U.S. companies forced to accept 50-50 agreements
China is demanding that U.S. companies wrap parts of their worldwide operations into new joint venture companies in which Chinese interests own 50 percent, as a condition of doing business with China, the Wall Street Journal reported.
This fulfills a prediction I made in my book “America for Sale,” in which I argued that increasingly China would seek to own assets as a condition of doing business with American companies and as a requirement if the U.S. government expected China to continue buying U.S. debt.
The Wall Street Journal reported that General Electric is finalizing plans for a 50-50 joint venture with a Chinese military-jet maker to produce avionics, the electronic components of aircraft.
In a similar deal, General Motors established a joint venture this year with SAIC Motor Corp., its longtime Chinese partner, to produce and sell micro-vans in emerging markets including India and Southeast Asia.
“To make the GE deal happen, GE Chief Executive Jeffrey Immelt made an extraordinary concession, agreeing to fold into the venture all of GE’s existing world-wide business in nonmilitary avionics,” the Wall Street Journal wrote. “GM, in its deal, contributed technology, its manufacturing facilities in India and the use of its Chevrolet brand name in that market.”
Along with the joint ventures, the participating Chinese companies get the full benefit of U.S. technological advances, which the Chinese are then able to use in other non-related business applications.
Ultimately, the Chinese intend to have Chinese corporations, aided by cheap labor and abundant government financing, dominate the international business areas that China is today entering through 50-50 joint ventures with U.S. companies.
China leases oil rights in Texas
Last October, China announced the state-owned Chinese energy giant CNOOC is buying a multi-million dollar stake in 600,000 acres of South Texas oil and gas fields.
Reporting the story, Monica Hatcher of the Houston Chronicle suggested China was “testing the political waters for further energy expansion into U.S. energy reserves.”
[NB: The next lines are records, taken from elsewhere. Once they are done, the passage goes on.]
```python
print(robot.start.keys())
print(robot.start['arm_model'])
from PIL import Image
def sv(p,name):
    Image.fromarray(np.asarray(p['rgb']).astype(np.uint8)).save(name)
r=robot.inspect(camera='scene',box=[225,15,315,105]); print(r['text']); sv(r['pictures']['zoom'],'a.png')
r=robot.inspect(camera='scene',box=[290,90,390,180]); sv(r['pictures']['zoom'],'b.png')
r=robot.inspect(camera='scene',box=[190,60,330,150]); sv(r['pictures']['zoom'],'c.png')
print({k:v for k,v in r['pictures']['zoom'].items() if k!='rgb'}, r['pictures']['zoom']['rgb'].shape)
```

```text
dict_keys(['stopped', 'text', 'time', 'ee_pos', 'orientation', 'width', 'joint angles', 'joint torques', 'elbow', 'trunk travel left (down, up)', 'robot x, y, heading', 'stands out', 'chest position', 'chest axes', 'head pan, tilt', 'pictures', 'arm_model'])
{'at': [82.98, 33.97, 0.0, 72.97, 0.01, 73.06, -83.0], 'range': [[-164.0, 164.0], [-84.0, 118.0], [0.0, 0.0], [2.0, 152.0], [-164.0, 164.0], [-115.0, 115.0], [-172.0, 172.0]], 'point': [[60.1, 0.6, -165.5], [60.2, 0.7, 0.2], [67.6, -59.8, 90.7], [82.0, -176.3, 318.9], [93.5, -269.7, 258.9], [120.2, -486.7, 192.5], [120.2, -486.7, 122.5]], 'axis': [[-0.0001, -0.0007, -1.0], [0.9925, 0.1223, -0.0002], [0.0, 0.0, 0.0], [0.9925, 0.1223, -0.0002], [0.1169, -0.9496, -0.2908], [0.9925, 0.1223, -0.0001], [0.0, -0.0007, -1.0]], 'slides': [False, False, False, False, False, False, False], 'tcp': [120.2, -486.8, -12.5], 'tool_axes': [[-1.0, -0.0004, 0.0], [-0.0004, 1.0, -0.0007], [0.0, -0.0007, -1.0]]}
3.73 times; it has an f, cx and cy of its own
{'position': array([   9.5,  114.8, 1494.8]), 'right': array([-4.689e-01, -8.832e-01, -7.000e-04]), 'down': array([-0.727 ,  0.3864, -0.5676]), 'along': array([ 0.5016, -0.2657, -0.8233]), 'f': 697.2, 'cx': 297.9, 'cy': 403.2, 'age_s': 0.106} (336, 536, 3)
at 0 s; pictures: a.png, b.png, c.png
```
That China is buying U.S. oil and natural gas rights in the continental United States will strike millions of Americans as paradoxical, especially since the U.S. continues to be a net importer of approximately 60 percent of the oil consumed in the United States.
The Houston Chronicle reported China paid $2.2 billion for a one-third stake in Chesapeake Energy assets, with CNOCC laying a claim to a share of the energy resources in South Texas that have the potential to produce up to half a million barrels of oil per day.
The Houston Chronicle reported that as part of this deal, CNOCC agreed to pay approximately $1.1 billion for a share of Chesapeake’s assets in the Eagle Ford, described as a broad oil and gas formation that runs from the southwest of San Antonio to the Mexican border.
The Houston Chronicle also reported that the deal with China could create as many as 20,000 jobs in the United States, as well as provide the capital Chesapeake needs to increase its rig count in South Texas from 10 rigs to 42 rigs by the end of 2012.
Five years ago, the Bush administration blocked China on grounds of national security concerns from a $18.4 billion deal in which China planned to purchase California-based Unocal Corp.
Today, China has the cash, U.S. corporations need the business and the Obama administration has no plans to reverse the debtor relationship in which China has become one of the U.S. government’s needed lenders.